Veda Vyasa taught one of them to each of his four disciples - Rig Veda to Paila, the Yujur Veda to Vaishampayana, the Sama Veda to Jaimini and the Atharva Veda to Sumantu." For millennia (सदियों से), the Vedas have been handed down to posterity by word of mouth. The Shruti texts or the Vedas, as traditionally defined, include the Samhitas, Brahmanas, Aranyakas and Upanishads.
Conventionally, it is the Samhita (collection of mantras or hymns) that is indicated by the word Veda. There are four Samhitas, namely, Rik Samhita or Rig Veda, Saman Samhita or Sama Veda, Yajus Samhita or Yajur Veda and Atharvan Samhita or Atharva Veda. The Brahmanas, the Aranyakas and the Upanishads of each of the four Vedic Samhitas have different names.
How each of four Vedas are classified?
Each Samhita has its own associated texts in prose called the Brahmanas (which are ceremonial handbooks), Aranyakas (deal with profound interpretations of rituals) and the Upanishads (give metaphysical explanations).

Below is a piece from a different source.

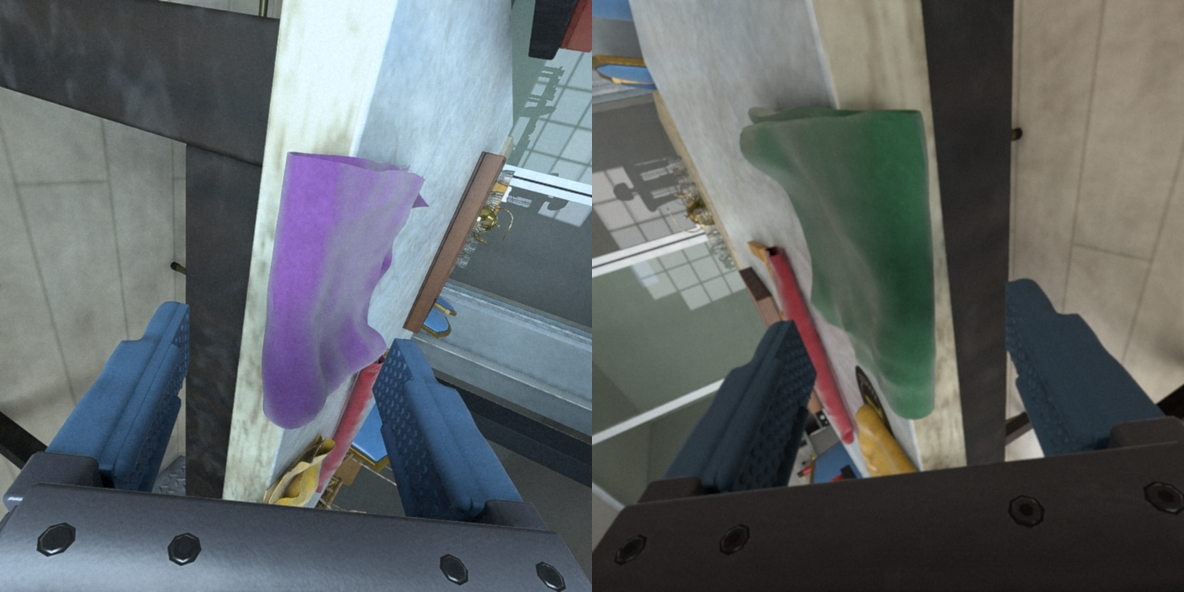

The Brahmanas deal mainly with rules and regulations laid down for the performance of rites and rituals of various yagnas (fire rituals, also known as sacrifices) as well as application of hymns in them. It also has interesting dialogues, myths and stories, but very little philosophy. The Samhita and Brahmanas texts form the karma or ritual part (karma-kanda) of Vedic literature.
The Brahmanas were followed by the Aranyaka texts, which were the result of contemplation(चिंतन) of yogis and rishis in the forest. They mark the transition from ritualism to spiritualism, ie., they discuss the spiritual significance of Vedic yagnas and devas. Finally, the Upanishads contain the very core of Indian philosophy (gyana-kanda) and focus on the nature and relation between jagat (world), Atman, ParBrahman (God) and Mukti (liberation). They are the creative part of Indian Philosophy.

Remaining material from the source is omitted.